We did not locate any PET/SPECT studies labeling the GABAB receptor, which unlike the fast ligand-gated action of the GABAA receptor, is instead associated with long-term modulation through G protein regulated gene transcription and protein synthesis . More research, both MRS and PET, is also needed in opiates, methamphetamine, and cannabis.A large literature has examined RSFC deficits in drug addiction , and we did not reprise all of this important work here. Rather, our current goal was to provide evidence that some of the same regions implicated in glutamate and GABA MRS and PET studies in addiction are also functionally disrupted as revealed by RSFC. We focused on studies that examined RSFC differences between addicted individuals and healthy controls [using approaches that were seed-based and/or whole-brain or the graph theory-based metric degree ] in the ACC extending into the dorsomedial and/or ventromedial PFC, insula, and striatum . The rationales for focusing on these regions are as follows. The ACC and adjacent medial PFC form part of the default mode network , which is activated during the resting state . Moreover, the resting state is a condition replete with mind-wandering and self-generated thinking , and these self-referential functions have been linked with activation of cortical midline regions, including the pACC and medial PFC, in healthy individuals and addicted individuals . Thus, although larger regions, such as the ACC and medial PFC, have sometimes been selected as regions of interest in MRS studies for practical reasons , effects in these regions are nonetheless highly anticipated for both MRS studies and RSFC studies; recent combined fMRI-MRS studies in healthy participants further speak to this point . The insula has a critical role in mediating interoception and the detection of behaviorally relevant stimuli . In drug addiction, these functions subserved by the insula appear vital for the experience of drug craving.
The striatum forms a key part of the mesocorticolimbic dopamine projections that mediate the reinforcing effects of addictive drugs; chronic perturbation of this system ultimately leads to enduring changes in striatalPFC glutamatergic projections . Although MRS measurement of glutamate and GABA is more difficult in the striatum than in the insula , some studies included in this review indeed have reported striatal effects. Importantly, prior resting-state studies of healthy individuals have revealed functional connections between these three regions . Taken together, the literature indicates that drug-addicted individuals exhibit abnormal neurotransmission involving glutamate and GABA in corticolimbic brain regions of core relevance to their disease , and that these same regions also show disruptions in RSFC. Because glutamatergic and GABAergic neurotransmission in such regions also drive the resting state in health, we raise the hypothesis that corticolimbic RSFC can provide an intermediate phenotype to explain associations between addiction-relevant glutamatergic and/or GABA dysregulation and addiction symptomatology . Future work can center on the following areas.

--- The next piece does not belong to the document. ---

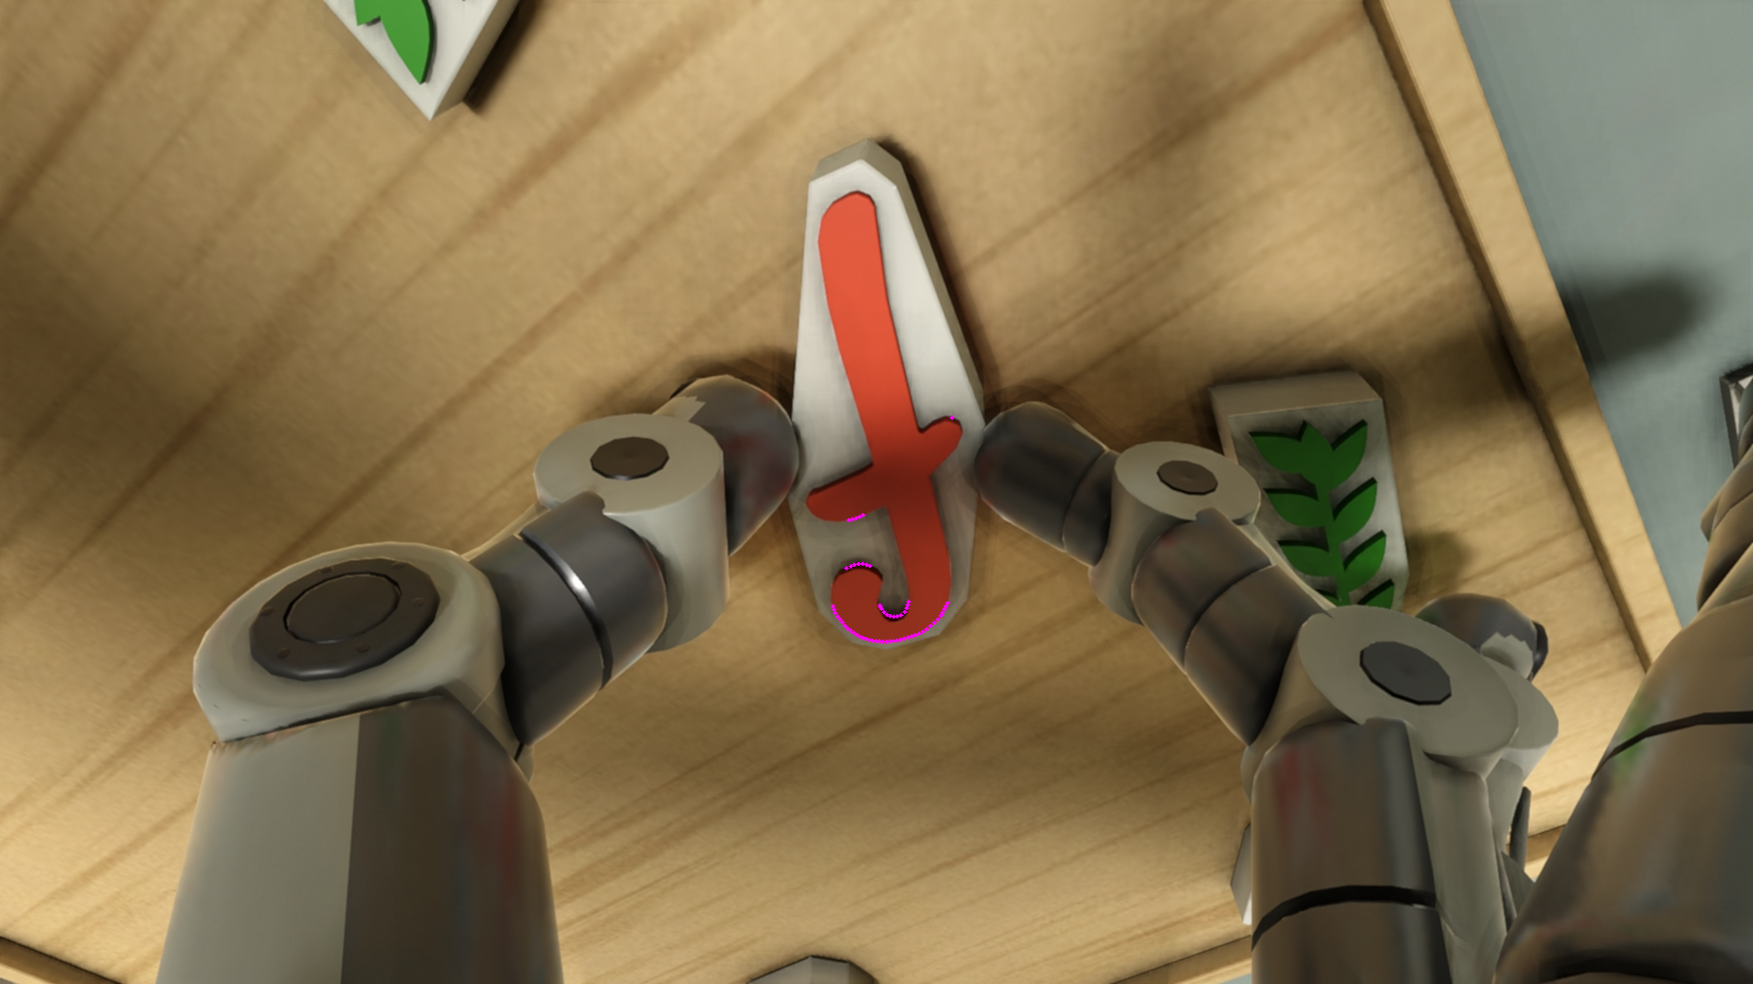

It is crucial to incorporate the modulating influences of clinical characteristics, especially withdrawal/abstinence and smoking . Withdrawal carries a high vulnerability to relapse, which may partially stem from associated perturbations in brain glutamate or GABA . Smoking history, as shown above, exerts important independent effects on brain glutamate and GABA metabolites. Current smoking also modulates the effects of other substances, such as alcohol , and the resulting effects on brain glutamate and GABA may differ depending on which neurotransmitter is examined. Future studies might also investigate whether neurochemical deficits in one corticolimbic brain region have reverberations across the brain. This may be especially true for deficits in glutamate, which has more global effects . RSFC methods, especially using whole-brain graph theory approaches, are ideally suited to test such hypotheses.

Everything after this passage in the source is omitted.